If that’s in question when it comes to Smith, it unquestionably isn’t when it comes to the defense, which is now allowing 428 yards per game – far past the 399.4 average the 2000 team that set a dubious team record for most yards allowed per game – and 6.7 per play.
The points allowed topped the 44 the Seahawks gave up to Buffalo in 2020 that previously were the most allowed under Carroll. According to Pro Football Reference, it tied for the fifth-most points the Seahawks have allowed (the record is 51, done twice), and was the second-most points Seattle had allowed in a game it won (the Seahawks beat Kansas City 51-48 in overtime in 1983).
The Seahawks gave up 10 plays of 16 yards or more, which Carroll typically defines as an explosive play.

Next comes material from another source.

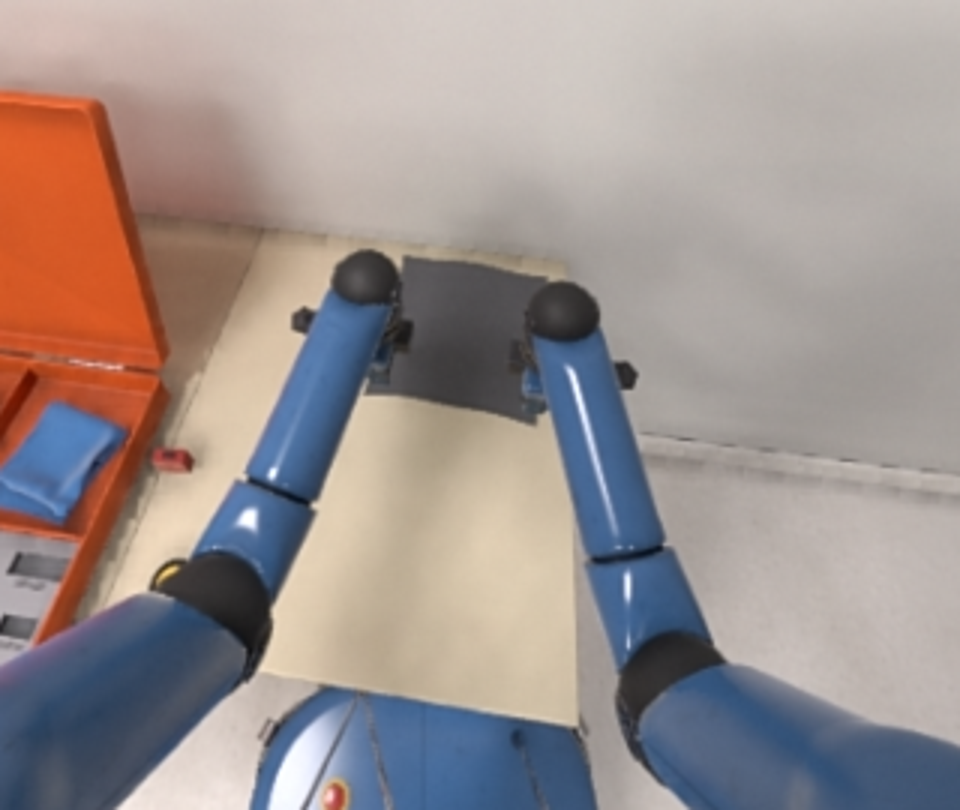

And that came against a Detroit team without leading receiver Amon-Ra St. Brown, leading rusher D’Andre Swift, the other starting receiver, D.J. Chark, and guard Jonah Jackson, a Pro Bowler last year.
“There’s just too many chunk yards,” Carroll said. “We just have to get those out of our football, and it wasn’t a bad day on third down necessarily (Detroit was 4 of 10), but it was just explosives that have got to get taken care of, and so we’ve got a lot of work to do still and see what we can do to stop that.”

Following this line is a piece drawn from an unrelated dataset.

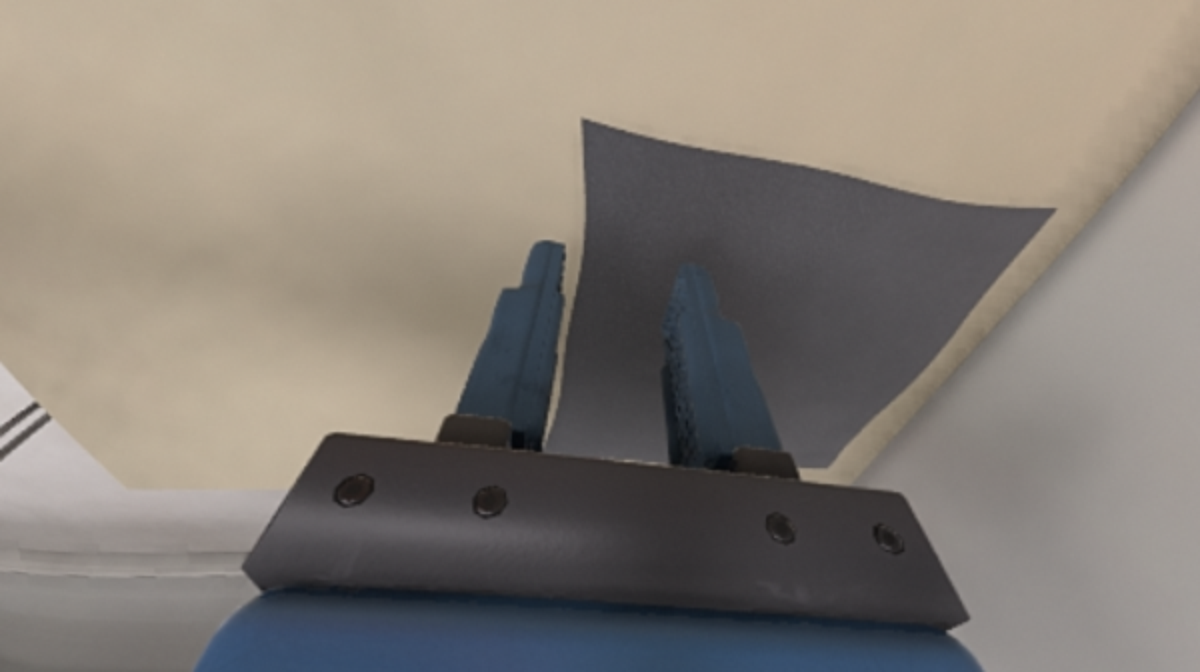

Said safety Quandre Diggs: “Of course you worry but I don’t want to say we’re gonna panic. We’ve got a lot of young guys out there and we’ve just got to pick up the small details of things. You can erase 24 or so points if we don’t have penalties, we play smarter on down and distance. … It’s just small things that you’ve got to be in tune with the game, and I don’t think we’re there yet.”
No, they are not. But on Sunday, the offense was, and that proved just enough.